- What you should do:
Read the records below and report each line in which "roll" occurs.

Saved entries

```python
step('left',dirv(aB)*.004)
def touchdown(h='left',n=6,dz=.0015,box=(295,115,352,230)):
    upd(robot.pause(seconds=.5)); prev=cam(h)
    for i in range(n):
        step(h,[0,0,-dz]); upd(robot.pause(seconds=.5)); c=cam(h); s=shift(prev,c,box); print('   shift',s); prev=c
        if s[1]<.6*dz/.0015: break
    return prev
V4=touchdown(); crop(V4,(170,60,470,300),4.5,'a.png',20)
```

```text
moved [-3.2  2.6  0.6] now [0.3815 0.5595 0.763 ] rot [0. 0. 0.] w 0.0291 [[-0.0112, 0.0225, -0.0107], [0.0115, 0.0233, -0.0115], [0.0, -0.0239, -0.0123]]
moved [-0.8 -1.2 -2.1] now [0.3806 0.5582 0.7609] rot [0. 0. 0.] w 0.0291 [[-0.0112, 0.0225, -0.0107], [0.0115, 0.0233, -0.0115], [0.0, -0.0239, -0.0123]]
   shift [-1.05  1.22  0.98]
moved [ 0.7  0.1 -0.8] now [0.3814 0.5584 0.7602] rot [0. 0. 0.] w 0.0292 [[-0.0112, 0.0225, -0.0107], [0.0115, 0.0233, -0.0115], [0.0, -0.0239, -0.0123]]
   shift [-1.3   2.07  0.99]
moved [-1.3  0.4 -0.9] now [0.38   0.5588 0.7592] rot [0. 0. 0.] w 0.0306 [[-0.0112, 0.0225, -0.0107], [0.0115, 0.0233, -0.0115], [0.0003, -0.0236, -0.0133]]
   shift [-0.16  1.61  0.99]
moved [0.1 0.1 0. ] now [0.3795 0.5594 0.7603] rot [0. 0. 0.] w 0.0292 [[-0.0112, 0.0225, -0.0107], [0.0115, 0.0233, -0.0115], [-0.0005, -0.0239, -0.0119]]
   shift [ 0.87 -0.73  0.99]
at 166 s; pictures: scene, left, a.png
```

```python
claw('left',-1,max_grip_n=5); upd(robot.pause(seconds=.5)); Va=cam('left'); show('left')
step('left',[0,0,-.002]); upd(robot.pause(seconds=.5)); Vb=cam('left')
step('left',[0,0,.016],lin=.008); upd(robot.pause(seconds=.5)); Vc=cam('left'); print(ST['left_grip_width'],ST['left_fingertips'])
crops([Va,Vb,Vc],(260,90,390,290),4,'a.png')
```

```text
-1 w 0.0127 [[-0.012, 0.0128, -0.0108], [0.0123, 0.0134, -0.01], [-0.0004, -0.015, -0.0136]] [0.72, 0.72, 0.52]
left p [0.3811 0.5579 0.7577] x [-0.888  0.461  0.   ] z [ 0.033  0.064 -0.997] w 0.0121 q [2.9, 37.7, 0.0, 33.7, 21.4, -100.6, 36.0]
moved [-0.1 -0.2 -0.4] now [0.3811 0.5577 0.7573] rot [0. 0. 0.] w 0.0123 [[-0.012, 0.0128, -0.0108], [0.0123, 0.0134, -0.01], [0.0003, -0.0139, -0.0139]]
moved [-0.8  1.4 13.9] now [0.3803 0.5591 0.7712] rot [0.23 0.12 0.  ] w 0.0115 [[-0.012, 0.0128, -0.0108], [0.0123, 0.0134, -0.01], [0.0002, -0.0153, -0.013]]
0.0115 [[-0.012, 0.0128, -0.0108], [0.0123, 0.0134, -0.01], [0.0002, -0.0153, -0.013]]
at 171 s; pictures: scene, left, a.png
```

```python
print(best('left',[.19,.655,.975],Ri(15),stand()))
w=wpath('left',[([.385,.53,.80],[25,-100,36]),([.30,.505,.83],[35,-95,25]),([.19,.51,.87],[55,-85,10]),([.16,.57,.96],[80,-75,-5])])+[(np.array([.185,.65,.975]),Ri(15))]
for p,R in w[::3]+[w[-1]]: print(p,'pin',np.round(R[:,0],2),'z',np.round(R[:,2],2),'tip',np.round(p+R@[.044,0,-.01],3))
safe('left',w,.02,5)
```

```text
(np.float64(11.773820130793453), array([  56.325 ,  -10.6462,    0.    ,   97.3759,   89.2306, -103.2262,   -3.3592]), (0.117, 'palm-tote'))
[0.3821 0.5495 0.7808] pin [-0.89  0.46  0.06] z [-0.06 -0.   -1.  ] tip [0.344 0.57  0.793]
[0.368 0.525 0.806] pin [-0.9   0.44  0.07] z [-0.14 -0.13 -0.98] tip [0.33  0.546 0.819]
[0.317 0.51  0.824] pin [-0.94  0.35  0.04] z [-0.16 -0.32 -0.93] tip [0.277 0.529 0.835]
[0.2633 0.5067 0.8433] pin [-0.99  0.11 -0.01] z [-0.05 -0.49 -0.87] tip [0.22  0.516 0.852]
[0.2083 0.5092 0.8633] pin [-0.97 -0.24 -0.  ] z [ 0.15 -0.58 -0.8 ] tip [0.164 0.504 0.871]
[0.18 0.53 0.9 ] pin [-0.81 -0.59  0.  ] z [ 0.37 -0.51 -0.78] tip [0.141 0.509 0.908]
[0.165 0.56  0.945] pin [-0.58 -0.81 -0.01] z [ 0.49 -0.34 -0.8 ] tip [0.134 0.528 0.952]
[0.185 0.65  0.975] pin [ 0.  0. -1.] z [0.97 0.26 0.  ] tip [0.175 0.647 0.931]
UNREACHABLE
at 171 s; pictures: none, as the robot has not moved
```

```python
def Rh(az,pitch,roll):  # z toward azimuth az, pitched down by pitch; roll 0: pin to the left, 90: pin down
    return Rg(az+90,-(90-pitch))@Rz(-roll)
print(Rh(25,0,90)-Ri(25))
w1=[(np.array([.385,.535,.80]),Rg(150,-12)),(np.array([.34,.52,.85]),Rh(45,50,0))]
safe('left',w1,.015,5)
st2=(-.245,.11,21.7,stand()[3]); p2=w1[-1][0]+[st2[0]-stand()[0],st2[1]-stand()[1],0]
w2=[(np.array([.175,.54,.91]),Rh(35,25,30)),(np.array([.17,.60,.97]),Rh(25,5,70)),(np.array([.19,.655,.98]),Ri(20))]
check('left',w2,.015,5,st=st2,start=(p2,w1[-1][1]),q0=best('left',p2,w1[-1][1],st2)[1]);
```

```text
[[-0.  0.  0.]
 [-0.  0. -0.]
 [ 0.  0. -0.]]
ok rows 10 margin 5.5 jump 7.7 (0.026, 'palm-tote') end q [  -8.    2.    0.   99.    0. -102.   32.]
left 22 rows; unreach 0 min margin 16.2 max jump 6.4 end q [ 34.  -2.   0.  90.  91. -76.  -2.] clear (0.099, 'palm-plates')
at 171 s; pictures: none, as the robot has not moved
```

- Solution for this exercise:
def Rh(az,pitch,roll):  # z toward azimuth az, pitched down by pitch; roll 0: pin to the left, 90: pin down
    return Rg(az+90,-(90-pitch))@Rz(-roll)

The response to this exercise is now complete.